I would like some help with setting up a linear mixed model with paired data.
I have a dataset where each participant is tested twice: either with a manipulation or without a manipulation. There are two types of manipulations (either 1 or 2 or no manipulation, 0) and we know in which order the manipulation was presented for each subject.
Here's example data:
data_ex <- data.frame( pnum = rep(1:10, each=2), manipulation = c(0,1,0,2,0,1,0,2,0,1,0,2,0,1,0,2,0,1,0,2), order_manipulation = c(0,0,1,1,0,0,1,1,0,0,1,1,0,0,1,1,0,0,1,1), man_onoff = c(0,1,0,1,0,1,0,1,0,1,0,1,0,1,0,1,0,1,0,1), score = floor(runif(20, min=0, max=101)))
I would like to find out what the influence of each type of manipulation is on a particular outcome measurement("score"), while controlling for the fact that each participant is tested twice (by adding + (1|pnum)).

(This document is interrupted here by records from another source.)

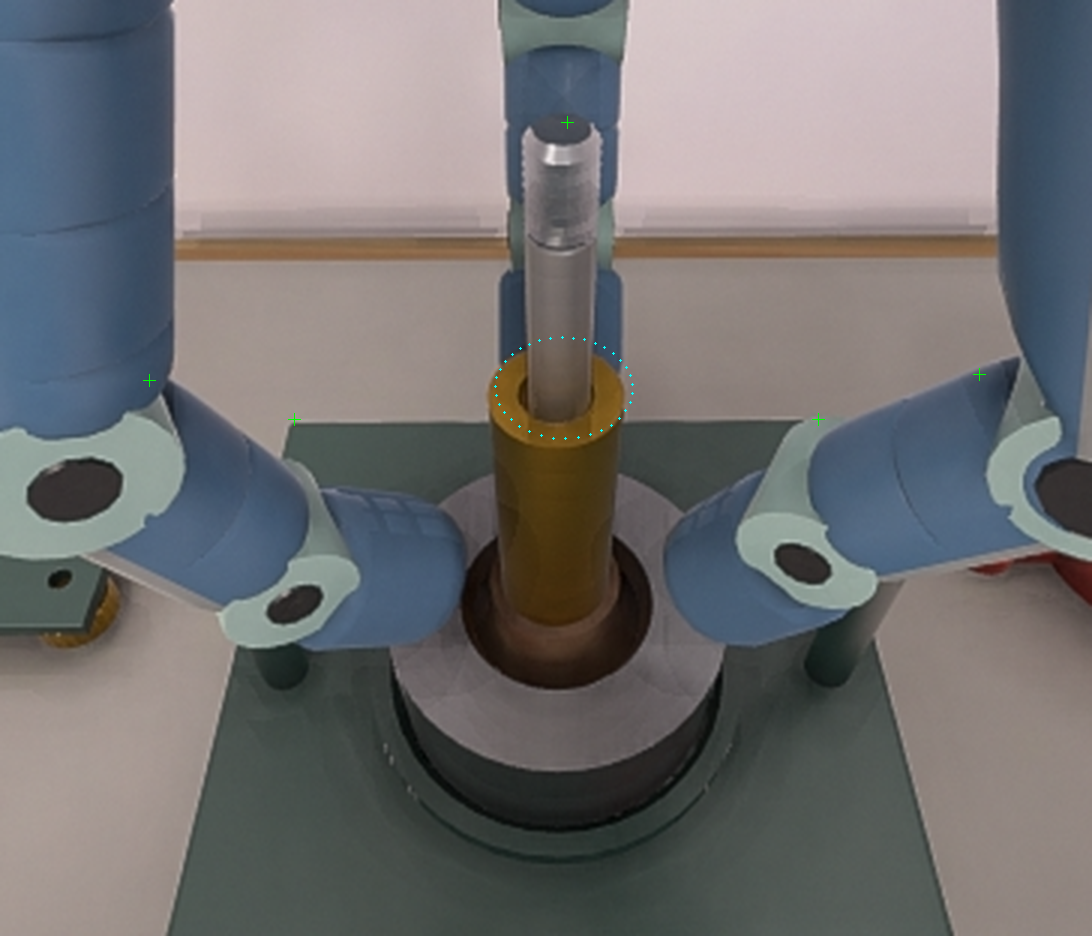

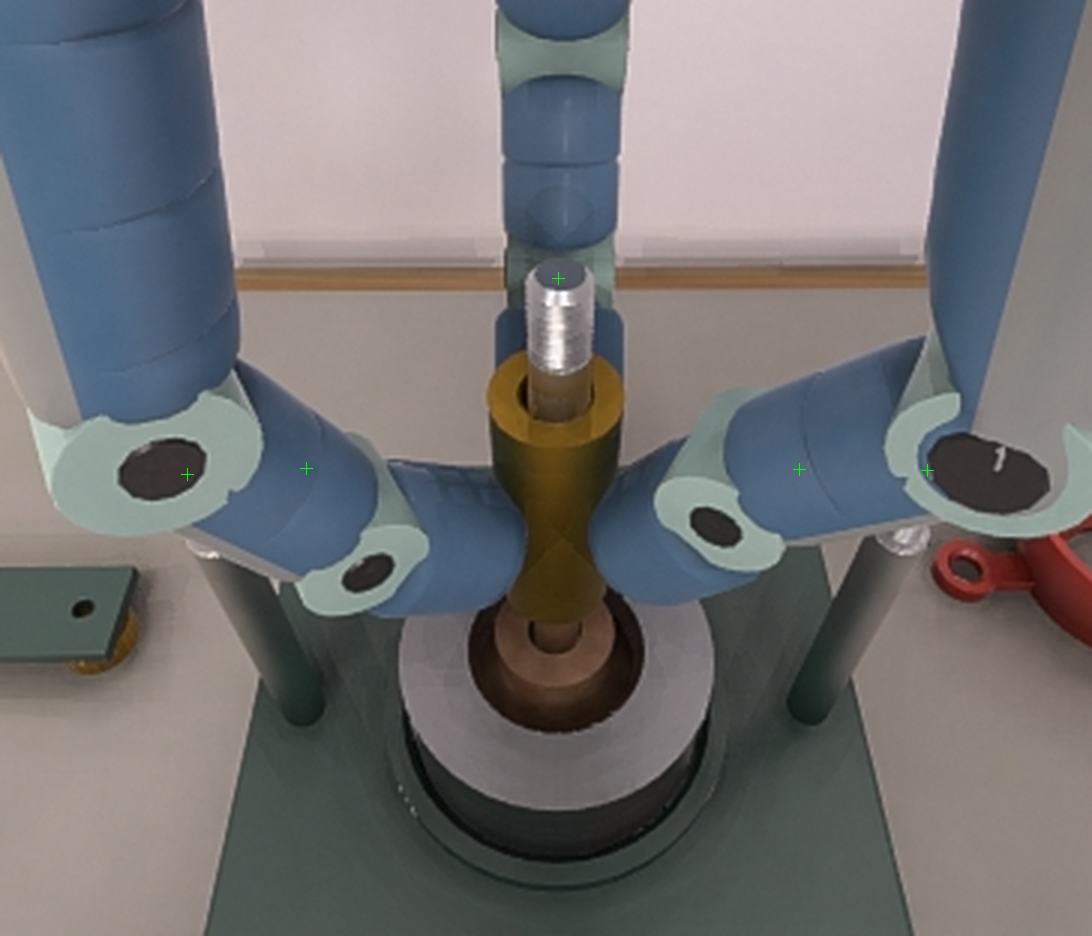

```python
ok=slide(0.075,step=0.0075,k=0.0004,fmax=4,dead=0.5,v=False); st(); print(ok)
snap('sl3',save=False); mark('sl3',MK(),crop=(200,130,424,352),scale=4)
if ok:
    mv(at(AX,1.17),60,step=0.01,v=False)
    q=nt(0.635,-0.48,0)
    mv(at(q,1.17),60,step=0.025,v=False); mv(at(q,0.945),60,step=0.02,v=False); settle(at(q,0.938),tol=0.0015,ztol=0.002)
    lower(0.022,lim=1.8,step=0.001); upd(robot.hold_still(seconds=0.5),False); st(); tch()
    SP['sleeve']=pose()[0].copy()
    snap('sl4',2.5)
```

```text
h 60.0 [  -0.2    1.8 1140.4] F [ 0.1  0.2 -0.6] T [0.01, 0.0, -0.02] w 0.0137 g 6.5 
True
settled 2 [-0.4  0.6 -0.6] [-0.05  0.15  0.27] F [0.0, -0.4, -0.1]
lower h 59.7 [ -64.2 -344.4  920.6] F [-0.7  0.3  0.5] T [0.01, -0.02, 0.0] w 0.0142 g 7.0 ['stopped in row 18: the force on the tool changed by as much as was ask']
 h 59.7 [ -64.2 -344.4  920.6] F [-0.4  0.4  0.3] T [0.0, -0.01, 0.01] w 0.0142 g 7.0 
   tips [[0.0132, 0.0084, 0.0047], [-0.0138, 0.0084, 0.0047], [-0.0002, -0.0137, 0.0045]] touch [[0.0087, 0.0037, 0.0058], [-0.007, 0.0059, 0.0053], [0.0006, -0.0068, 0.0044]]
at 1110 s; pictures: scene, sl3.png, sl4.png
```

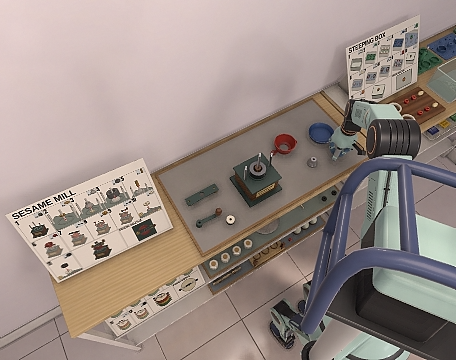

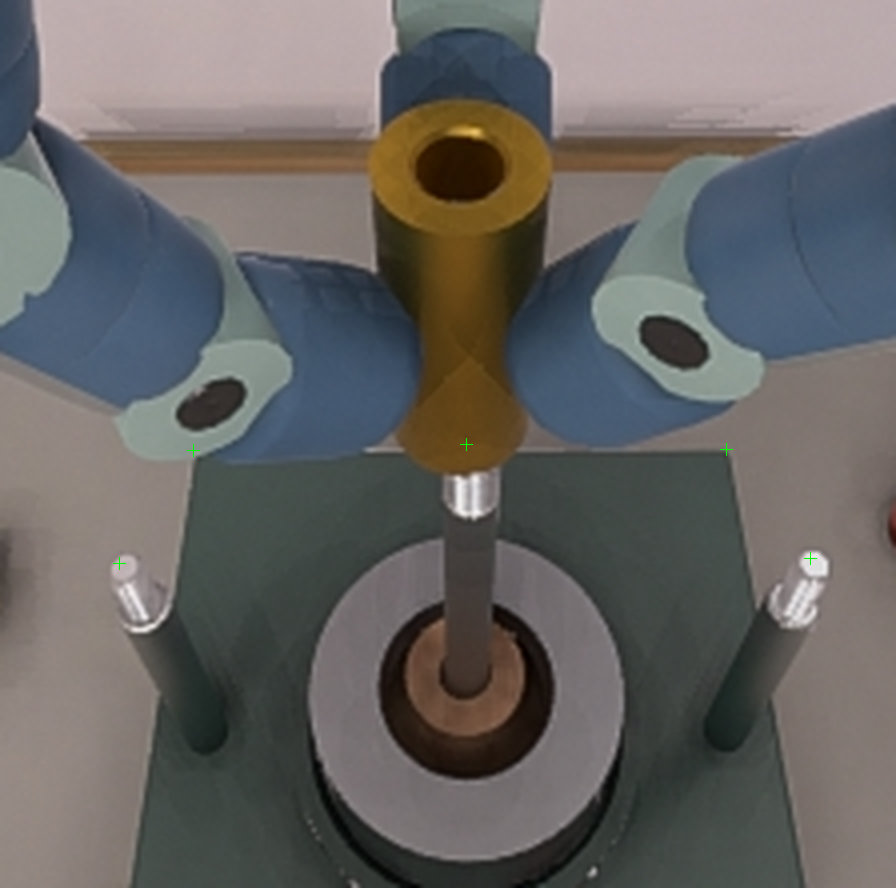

So basically, is there a significant difference between manipulation 1 and baseline on performance? As well as, is there a significant difference between manipulation 2 and baseline on performance?

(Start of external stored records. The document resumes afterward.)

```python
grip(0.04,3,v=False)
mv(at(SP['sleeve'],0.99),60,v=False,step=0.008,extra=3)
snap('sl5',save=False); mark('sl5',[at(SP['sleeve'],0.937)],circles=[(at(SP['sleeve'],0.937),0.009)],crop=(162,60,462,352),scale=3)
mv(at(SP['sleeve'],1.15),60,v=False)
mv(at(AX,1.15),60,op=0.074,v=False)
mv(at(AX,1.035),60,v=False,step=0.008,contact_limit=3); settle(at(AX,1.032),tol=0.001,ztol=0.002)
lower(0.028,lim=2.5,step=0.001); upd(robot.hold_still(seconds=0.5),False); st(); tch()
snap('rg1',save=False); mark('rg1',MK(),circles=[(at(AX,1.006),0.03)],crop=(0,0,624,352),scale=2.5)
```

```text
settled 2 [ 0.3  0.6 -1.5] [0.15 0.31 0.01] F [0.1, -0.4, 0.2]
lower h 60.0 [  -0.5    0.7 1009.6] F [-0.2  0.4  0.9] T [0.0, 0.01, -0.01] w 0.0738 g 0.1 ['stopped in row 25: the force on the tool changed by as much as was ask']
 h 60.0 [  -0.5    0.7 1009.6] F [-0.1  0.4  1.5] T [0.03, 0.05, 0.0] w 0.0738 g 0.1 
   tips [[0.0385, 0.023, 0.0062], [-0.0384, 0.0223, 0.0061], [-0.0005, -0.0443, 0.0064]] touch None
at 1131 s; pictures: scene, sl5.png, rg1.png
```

mod <- lmer(score ~ as.factor(manipulation) + (1|pnum), data = data_ex) >summary(mod) Linear mixed model fit by REML. t-tests use Satterthwaite's method ['lmerModLmerTest'] Formula: score ~ as.factor(manipulation) + (1 | pnum) Data: data_ex REML criterion at convergence: 165.3 Scaled residuals: Min 1Q Median 3Q Max -1.78197 -0.43635 -0.06185 0.61631 1.26529 Random effects: Groups Name Variance Std.Dev. pnum (Intercept) 359.7 18.97 Residual 430.5 20.75 Number of obs: 20, groups: pnum, 10 Fixed effects: Estimate Std. Error df t value Pr(>|t|) (Intercept) 50.200 8.889 14.344 5.647 5.49e-05 *** as.factor(manipulation)1 -21.495 12.196 10.358 -1.762 0.107 as.factor(manipulation)2 -10.905 12.196 10.358 -0.894 0.392 --- Signif. codes: 0 ‘***’ 0.001 ‘**’ 0.01 ‘*’ 0.05 ‘.’ 0.1 ‘ ’ 1 Correlation of Fixed Effects: (Intr) as.()1 as.fctr(m)1 -0.397 as.fctr(m)2 -0.397 0.158
With this model, I get p-values for the contrast between manipulation type 1 and baseline (0) as well as contrast between manipulation type 2 and baseline (0). However, the model takes all the zeroes of baseline to contrast the manipulation type with. But since I'm working with paired data, I would like the model to only contrast the manipulation data with the baseline of the participants that actually had those manipulations. Concrete this would mean that the model should only contrast manipulation vs baseline for type 1 in subjects 1,3,5,7 and 9. And only contrast manipulation vs baseline for type 2 in subjects 2,4,6,8 and 10.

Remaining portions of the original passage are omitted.